То, до каких запутанных коллизий могла довести киническая и циническая позиция по отношению к солдатчине, показывает пример из германской жизни. Осенью 1918 года немецкий рейх потерпел крах, утонув в анархистском гаме. Все выделенные нами типы были представлены в полной мере, наперебой выкрикивая свои мнения: солдаты-националисты - как герои, которые упорно не желали видеть, что война действительно проиграна; партии Веймарской республики - как гражданские сторонники средней позиции и выжидающие, которые желали предотвратить худшее и попытаться начать все с начала; и наконец, "спартаковцы", коммунисты, экспрессионисты, пацифисты, дадаисты и т. д.- как перешедшая в наступление "трусливая" фракция, проклинавшая войну вообще и требовавшая нового общества, построенного на новых принципах. Нужно знать эти коллизии, чтобы понять, как немецкий фашизм в форме гитлеровского движения обрел свое очевидное, точно локализуемое в истории качество.
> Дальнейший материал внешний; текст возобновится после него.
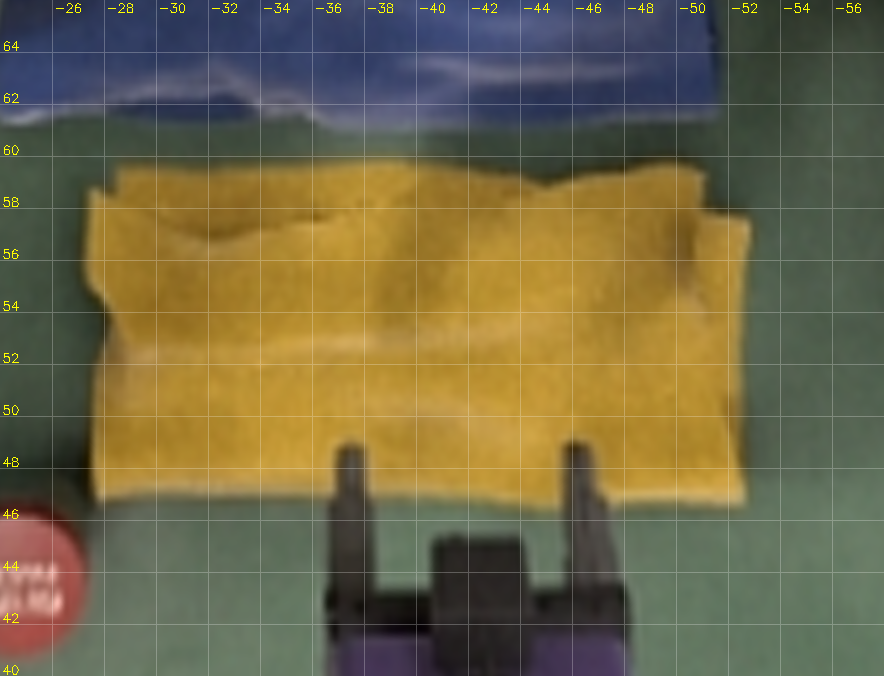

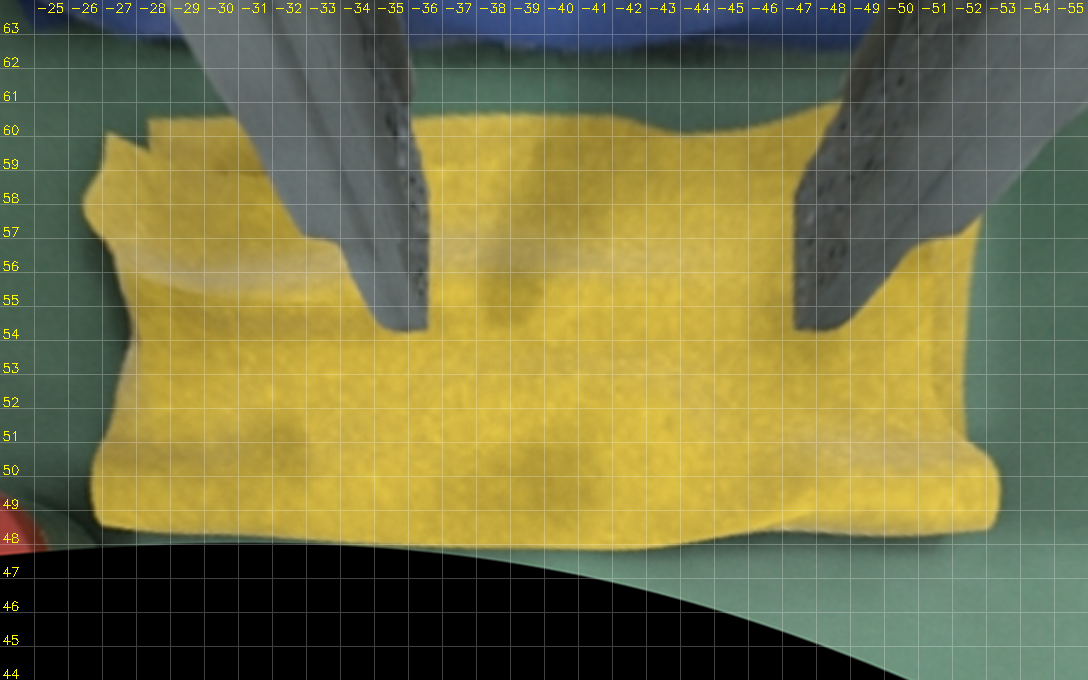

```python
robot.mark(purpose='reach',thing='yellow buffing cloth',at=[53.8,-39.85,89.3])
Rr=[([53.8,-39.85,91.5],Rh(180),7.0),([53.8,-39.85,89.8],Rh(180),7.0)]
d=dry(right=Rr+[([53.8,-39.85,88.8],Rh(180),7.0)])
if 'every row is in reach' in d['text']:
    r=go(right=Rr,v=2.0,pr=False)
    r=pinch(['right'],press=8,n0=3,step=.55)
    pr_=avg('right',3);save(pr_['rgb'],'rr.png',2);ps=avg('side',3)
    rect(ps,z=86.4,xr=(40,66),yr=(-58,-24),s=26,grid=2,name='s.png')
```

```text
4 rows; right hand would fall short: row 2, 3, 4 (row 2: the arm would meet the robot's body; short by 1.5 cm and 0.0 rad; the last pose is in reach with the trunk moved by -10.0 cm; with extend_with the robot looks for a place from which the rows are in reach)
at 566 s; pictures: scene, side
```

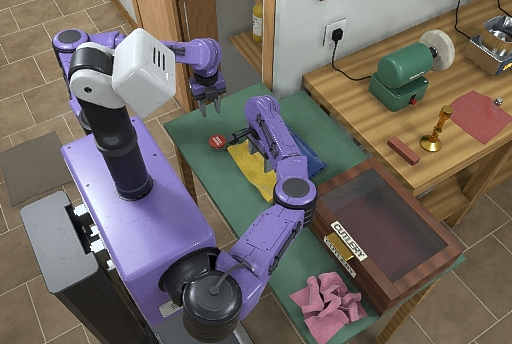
Гитлер принадлежит к фанатическим адептам мелкобуржуазного героизма, который приобрел остроту в постоянных стычках с абсолютно негероическими течениями, представленными желавшими выжить "трусами", и с образом мыслей переломного времени между 1917 и 1919 годами, превратившись в позицию, ставшую результатом наибольшего прогресса военного цинизма,-
в фашизм как реакцию немецких солдат, вернувшихся домой с мировой войны, на всю совокупность "разрушительных" реализмов тогдашних швейков, пацифистов, "проклятых штатских", социалистов, "большевиков" и т. п.* Фашистский военный цинизм - это последняя глава книги "Буржуа как герой". Он имеет своей предпосылкой высокий уровень шизоидных извращений, приведших в конечном счете к тому, что даже деклассированные мелкие буржуа типа Гитлера смогли уцепиться за образ героя - к тому же за такой образ героя, который был нигилистически изнурен войной,- и захотели утратить в нем свои Я.